Photo by Maya Kapoor.

This work can be meditative—shutting out the rest of the world to focus on slow-growing things. But for every prophet in the desert finding enlightenment, there must be hundreds of field biologists merely bored, hot, sunburnt, and hungry, or just plain lost. Still, the desert gets under my skin: when I learn a new plant. When a mountain lion dashes across the road in front of the truck. When an errant herd of feral oryx (whose ancestors were brought here from Africa in the 1960s by the chairman of the New Mexico Game Commission, then illegally released into the wild) appears nervously in the distance.

Mornings, I step outside with a mug of tea and watch the sunrise. The huge expanse of sky all around me glows a flaming orange. Trees, houses, and mountains are backlit into obscurity. In such moments the desert feels immeasurable.

 

I am distracted from my accounting this afternoon by a stinkbug trundling through the quadrat. I know I will not do this work much longer. After a while, careful repetition exhausts me. Consider this: it has gotten to the point where I recognize not just species, but individual plants as they grow within their quads from season to season.

Really, I never meant to spend a quarter of my life in the desert. To be fair, I’ve left several times already: for a summer in Montana measuring Douglas-firs and eating huckleberries; for a couple of field seasons in Costa Rica; for a sojourn along the Appalachian Trail. But I kept coming back to the Southwest. I have worked as an environmental educator, a Park Service interpreter, a volunteer backcountry ranger, and, again and again, as a botanist measuring plants. I think often about escaping to moister climates, to places populated with what I consider to be real trees, trees cloaked in dripping moss, or to coastlines with tide pools to explore. But my forward momentum evaporates in the dry desert wind.

I remember suddenly how at 23 I was making my way from North Carolina to Oregon when I took an impulsive detour to Las Cruces. Now, almost a decade later, I pause from rinsing a soapy mug in the kitchen and contemplate the creosote I see through the window. I will leave after the winter field season.

 

When I can no longer abide counting plants, I start writing as a means of escape. But what comes out of me are cottonwoods tracing dry rivers, prickly pears feeding young rabbits, yuccas cradling high-country snow. What comes out of me is desert vegetation.

My grandparents told my mother when she was a child that if she swallowed orange seeds a tree would grow inside her; I must have swallowed entire wildflower mixes. When I take trips, I look out plane windows to calculate covers for mountains, rivers, farms. I guess at the names of vaguely familiar foliage in unfamiliar towns. As with many in the Southwest, I develop terrific crowsfeet. When I smile, deep lines reach from the corners of my eyes toward my hairline. I never did wear sunglasses in my early years as a desert botanist. They changed the color of the leaves too much.

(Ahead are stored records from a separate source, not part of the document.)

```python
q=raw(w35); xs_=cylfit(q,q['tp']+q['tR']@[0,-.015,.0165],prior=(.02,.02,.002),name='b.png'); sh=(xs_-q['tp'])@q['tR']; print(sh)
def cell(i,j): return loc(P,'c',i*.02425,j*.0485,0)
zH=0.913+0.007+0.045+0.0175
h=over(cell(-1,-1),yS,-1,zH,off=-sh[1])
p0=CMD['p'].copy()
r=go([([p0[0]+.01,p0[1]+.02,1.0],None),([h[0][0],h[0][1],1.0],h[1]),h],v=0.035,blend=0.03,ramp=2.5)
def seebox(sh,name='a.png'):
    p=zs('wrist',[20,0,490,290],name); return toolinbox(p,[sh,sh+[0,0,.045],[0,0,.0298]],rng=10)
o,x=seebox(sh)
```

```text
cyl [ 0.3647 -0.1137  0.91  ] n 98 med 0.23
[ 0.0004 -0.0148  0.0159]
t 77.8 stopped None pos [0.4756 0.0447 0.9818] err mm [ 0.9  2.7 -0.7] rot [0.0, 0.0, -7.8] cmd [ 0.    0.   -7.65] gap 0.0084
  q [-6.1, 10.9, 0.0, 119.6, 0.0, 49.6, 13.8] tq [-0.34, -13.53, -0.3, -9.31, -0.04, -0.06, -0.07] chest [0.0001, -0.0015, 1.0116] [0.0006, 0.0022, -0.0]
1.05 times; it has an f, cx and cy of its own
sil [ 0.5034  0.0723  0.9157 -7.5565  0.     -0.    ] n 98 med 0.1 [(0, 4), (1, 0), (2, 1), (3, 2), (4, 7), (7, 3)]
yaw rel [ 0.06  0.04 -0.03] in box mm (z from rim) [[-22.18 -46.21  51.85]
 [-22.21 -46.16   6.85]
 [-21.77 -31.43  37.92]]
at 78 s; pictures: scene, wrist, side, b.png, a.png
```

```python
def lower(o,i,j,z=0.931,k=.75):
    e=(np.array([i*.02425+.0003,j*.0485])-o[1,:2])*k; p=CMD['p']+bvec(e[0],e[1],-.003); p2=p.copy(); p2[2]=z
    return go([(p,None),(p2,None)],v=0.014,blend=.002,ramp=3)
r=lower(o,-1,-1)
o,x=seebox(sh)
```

The desert is engraved on my skin. It shapes my language; it highjacks my imagery. These days I sit at my kitchen table drinking tea and typing. I am still counting cover, in a way, measuring the extent of the desert inside of me.

 


Maya L. Kapoor has worked as a biologist in five countries, seven U.S. states, and one U.S. territory. She is in the creative nonfiction MFA program at the University of Arizona and holds a master’s degree in biology from Arizona State University. In her free time she backpacks.